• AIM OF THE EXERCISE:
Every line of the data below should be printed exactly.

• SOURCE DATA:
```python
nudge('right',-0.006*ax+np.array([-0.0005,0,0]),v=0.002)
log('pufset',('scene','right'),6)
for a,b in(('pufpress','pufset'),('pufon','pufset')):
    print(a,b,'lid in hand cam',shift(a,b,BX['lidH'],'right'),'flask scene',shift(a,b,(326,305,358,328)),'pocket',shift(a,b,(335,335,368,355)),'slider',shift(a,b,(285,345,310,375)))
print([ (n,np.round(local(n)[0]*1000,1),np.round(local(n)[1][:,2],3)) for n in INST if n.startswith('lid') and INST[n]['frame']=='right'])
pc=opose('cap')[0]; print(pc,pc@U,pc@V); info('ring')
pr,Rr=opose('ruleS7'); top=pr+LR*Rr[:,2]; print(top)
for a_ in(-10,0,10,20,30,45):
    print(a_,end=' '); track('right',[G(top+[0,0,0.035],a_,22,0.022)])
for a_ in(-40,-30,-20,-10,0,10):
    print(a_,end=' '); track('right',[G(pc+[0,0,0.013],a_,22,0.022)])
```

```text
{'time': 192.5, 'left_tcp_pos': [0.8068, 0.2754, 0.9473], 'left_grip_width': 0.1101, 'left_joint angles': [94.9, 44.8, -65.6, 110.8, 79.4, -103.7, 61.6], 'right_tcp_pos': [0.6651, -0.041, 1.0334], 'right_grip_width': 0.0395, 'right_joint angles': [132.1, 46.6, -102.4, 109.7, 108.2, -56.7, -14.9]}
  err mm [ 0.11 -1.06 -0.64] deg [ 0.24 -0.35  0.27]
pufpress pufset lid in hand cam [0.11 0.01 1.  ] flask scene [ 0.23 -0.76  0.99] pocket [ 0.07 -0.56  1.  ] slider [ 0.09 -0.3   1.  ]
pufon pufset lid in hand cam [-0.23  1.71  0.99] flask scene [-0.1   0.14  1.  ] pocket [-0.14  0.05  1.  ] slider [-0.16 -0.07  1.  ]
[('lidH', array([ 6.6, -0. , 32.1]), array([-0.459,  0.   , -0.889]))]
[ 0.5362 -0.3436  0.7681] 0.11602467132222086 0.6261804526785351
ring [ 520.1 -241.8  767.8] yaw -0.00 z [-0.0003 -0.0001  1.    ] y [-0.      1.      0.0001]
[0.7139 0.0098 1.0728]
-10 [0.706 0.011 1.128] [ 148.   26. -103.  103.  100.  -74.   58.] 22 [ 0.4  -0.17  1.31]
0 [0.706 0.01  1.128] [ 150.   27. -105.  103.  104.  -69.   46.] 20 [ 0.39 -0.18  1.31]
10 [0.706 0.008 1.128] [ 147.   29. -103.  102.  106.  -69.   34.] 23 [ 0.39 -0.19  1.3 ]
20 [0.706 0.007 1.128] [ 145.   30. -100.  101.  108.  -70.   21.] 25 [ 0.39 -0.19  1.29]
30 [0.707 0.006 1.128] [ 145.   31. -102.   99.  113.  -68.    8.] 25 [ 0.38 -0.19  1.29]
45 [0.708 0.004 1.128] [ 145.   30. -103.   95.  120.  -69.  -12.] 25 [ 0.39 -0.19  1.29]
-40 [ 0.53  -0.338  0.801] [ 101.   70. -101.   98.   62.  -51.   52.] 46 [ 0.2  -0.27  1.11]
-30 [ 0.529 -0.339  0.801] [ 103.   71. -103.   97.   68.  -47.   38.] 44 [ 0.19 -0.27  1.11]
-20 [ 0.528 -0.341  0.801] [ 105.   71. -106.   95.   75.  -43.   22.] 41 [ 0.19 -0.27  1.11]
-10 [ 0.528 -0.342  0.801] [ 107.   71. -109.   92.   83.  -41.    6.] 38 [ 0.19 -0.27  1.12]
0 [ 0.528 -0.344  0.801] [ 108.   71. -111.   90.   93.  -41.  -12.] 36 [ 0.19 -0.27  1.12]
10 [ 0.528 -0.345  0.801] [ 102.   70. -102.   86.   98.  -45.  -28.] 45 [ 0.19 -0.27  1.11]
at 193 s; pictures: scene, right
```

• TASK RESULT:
```python
nudge('right',-0.006*ax+np.array([-0.0005,0,0]),v=0.002)
log('pufset',('scene','right'),6)
for a,b in(('pufpress','pufset'),('pufon','pufset')):
    print(a,b,'lid in hand cam',shift(a,b,BX['lidH'],'right'),'flask scene',shift(a,b,(326,305,358,328)),'pocket',shift(a,b,(335,335,368,355)),'slider',shift(a,b,(285,345,310,375)))
print([ (n,np.round(local(n)[0]*1000,1),np.round(local(n)[1][:,2],3)) for n in INST if n.startswith('lid') and INST[n]['frame']=='right'])
pc=opose('cap')[0]; print(pc,pc@U,pc@V); info('ring')
pr,Rr=opose('ruleS7'); top=pr+LR*Rr[:,2]; print(top)
for a_ in(-10,0,10,20,30,45):
    print(a_,end=' '); track('right',[G(top+[0,0,0.035],a_,22,0.022)])
for a_ in(-40,-30,-20,-10,0,10):
    print(a_,end=' '); track('right',[G(pc+[0,0,0.013],a_,22,0.022)])
```

```text
{'time': 192.5, 'left_tcp_pos': [0.8068, 0.2754, 0.9473], 'left_grip_width': 0.1101, 'left_joint angles': [94.9, 44.8, -65.6, 110.8, 79.4, -103.7, 61.6], 'right_tcp_pos': [0.6651, -0.041, 1.0334], 'right_grip_width': 0.0395, 'right_joint angles': [132.1, 46.6, -102.4, 109.7, 108.2, -56.7, -14.9]}
  err mm [ 0.11 -1.06 -0.64] deg [ 0.24 -0.35  0.27]
pufpress pufset lid in hand cam [0.11 0.01 1.  ] flask scene [ 0.23 -0.76  0.99] pocket [ 0.07 -0.56  1.  ] slider [ 0.09 -0.3   1.  ]
pufon pufset lid in hand cam [-0.23  1.71  0.99] flask scene [-0.1   0.14  1.  ] pocket [-0.14  0.05  1.  ] slider [-0.16 -0.07  1.  ]
[('lidH', array([ 6.6, -0. , 32.1]), array([-0.459,  0.   , -0.889]))]
[ 0.5362 -0.3436  0.7681] 0.11602467132222086 0.6261804526785351
ring [ 520.1 -241.8  767.8] yaw -0.00 z [-0.0003 -0.0001  1.    ] y [-0.      1.      0.0001]
[0.7139 0.0098 1.0728]
-10 [0.706 0.011 1.128] [ 148.   26. -103.  103.  100.  -74.   58.] 22 [ 0.4  -0.17  1.31]
0 [0.706 0.01  1.128] [ 150.   27. -105.  103.  104.  -69.   46.] 20 [ 0.39 -0.18  1.31]
10 [0.706 0.008 1.128] [ 147.   29. -103.  102.  106.  -69.   34.] 23 [ 0.39 -0.19  1.3 ]
20 [0.706 0.007 1.128] [ 145.   30. -100.  101.  108.  -70.   21.] 25 [ 0.39 -0.19  1.29]
30 [0.707 0.006 1.128] [ 145.   31. -102.   99.  113.  -68.    8.] 25 [ 0.38 -0.19  1.29]
45 [0.708 0.004 1.128] [ 145.   30. -103.   95.  120.  -69.  -12.] 25 [ 0.39 -0.19  1.29]
-40 [ 0.53  -0.338  0.801] [ 101.   70. -101.   98.   62.  -51.   52.] 46 [ 0.2  -0.27  1.11]
-30 [ 0.529 -0.339  0.801] [ 103.   71. -103.   97.   68.  -47.   38.] 44 [ 0.19 -0.27  1.11]
-20 [ 0.528 -0.341  0.801] [ 105.   71. -106.   95.   75.  -43.   22.] 41 [ 0.19 -0.27  1.11]
-10 [ 0.528 -0.342  0.801] [ 107.   71. -109.   92.   83.  -41.    6.] 38 [ 0.19 -0.27  1.12]
0 [ 0.528 -0.344  0.801] [ 108.   71. -111.   90.   93.  -41.  -12.] 36 [ 0.19 -0.27  1.12]
10 [ 0.528 -0.345  0.801] [ 102.   70. -102.   86.   98.  -45.  -28.] 45 [ 0.19 -0.27  1.11]
at 193 s; pictures: scene, right
```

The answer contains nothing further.